Westin: It's a growing segment with an awful lot of competitors, but can it be a good investment?
Waglay finds that the very factor that lowers the barriers to entry may be the key to investing.
-One third of what we do at Butterfly is investing in consumer brands.
And we think we're good at picking them and finding winners and making it work.
But two thirds of what we do is investing in those enablers.
It allows us to not have to take the brand risk, right?
We can just say, okay, we're gonna bet behind hydration and the flavors that go into hydration.
And so let's go find a flavor company that powers all these different hydration brands.

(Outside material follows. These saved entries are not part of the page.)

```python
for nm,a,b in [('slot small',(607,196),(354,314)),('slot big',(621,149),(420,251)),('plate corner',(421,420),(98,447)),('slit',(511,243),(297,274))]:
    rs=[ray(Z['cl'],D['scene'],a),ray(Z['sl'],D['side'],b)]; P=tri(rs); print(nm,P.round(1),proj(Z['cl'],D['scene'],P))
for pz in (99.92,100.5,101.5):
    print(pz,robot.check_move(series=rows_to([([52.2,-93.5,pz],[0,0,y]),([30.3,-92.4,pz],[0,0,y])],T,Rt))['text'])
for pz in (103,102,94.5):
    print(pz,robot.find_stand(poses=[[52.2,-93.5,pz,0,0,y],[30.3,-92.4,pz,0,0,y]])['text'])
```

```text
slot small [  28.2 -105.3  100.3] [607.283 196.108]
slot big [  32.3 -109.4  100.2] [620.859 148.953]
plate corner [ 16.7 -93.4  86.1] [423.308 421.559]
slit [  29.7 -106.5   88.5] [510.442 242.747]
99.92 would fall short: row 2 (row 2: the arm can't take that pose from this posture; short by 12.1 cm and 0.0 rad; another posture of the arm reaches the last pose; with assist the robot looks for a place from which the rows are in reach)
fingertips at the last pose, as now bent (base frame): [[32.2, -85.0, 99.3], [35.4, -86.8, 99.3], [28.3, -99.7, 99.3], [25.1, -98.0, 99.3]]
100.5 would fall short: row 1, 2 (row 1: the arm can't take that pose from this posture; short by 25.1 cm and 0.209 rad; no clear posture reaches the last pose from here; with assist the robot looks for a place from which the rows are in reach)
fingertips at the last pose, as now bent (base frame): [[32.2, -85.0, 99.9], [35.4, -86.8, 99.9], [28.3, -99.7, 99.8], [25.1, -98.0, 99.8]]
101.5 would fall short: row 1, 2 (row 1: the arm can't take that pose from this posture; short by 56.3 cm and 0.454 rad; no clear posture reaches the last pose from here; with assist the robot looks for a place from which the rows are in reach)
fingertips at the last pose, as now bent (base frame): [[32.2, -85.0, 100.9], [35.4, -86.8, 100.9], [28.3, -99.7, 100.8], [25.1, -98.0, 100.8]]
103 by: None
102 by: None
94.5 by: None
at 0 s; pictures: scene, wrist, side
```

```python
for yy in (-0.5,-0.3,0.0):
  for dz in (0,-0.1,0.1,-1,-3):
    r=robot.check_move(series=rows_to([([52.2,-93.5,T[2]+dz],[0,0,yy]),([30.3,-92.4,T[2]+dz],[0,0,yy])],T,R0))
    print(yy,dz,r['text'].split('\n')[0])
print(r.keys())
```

And we don't have to sit here and determine which hydration brand's gonna win.
So if we can go against the packaging companies that supply those hydration businesses, I think it's a great idea.
Flavoring, again, is a big... flavor is essence.
Ingredients in general are another area where we play and find amazing companies that are supplying those different sort of vendors.
And then finally, a huge ecosystem that we spend a lot of time on is co-manufacturing.
So a lot of manufacturing has been outsourced to these companies that are very professional at doing it and can do it for big brands, small brands.
Finally, I'd say there's also the distribution and logistics of moving these beverages around, which are really interesting players, both national distributors, but also regional distributors that might specialize in certain channels.
Westin: Those so-called enablers may be good investments, but those at the center of the business believe there's no real substitute for doing it yourself.
-I've always talked about how you wanna start sort of with this product truth.
What's the truth about your product that's really special?
For us, it's real squeezed fruit.
It's been around since 2010, and it's really ridden the wave of consumers gravitating toward healthier, better-for-you beverages that happen to be refreshing, have a nice, has a nice flavor profile.
Westin: In most businesses, saturation is a bad thing.
Success usually comes from scarcity.
And when it comes to carbonated water, the fact is that many of the brands will likely fail.
But those devoted to the business believe deeply that in the end, despite the odds, there's room even for all those versions on your grocery shelf, provided they have the right taste.
-The reality is that most things fail.
You know, 80% of new products will fail just because just being, just showing up at the party doesn't make you interesting or relevant necessarily.
-Taste always comes first, because if a product doesn't taste delicious, it doesn't matter how meaningful your mission is or how important all of the backstory of your brand.
If people don't love the way they taste, they're not gonna come back again and again to buy it.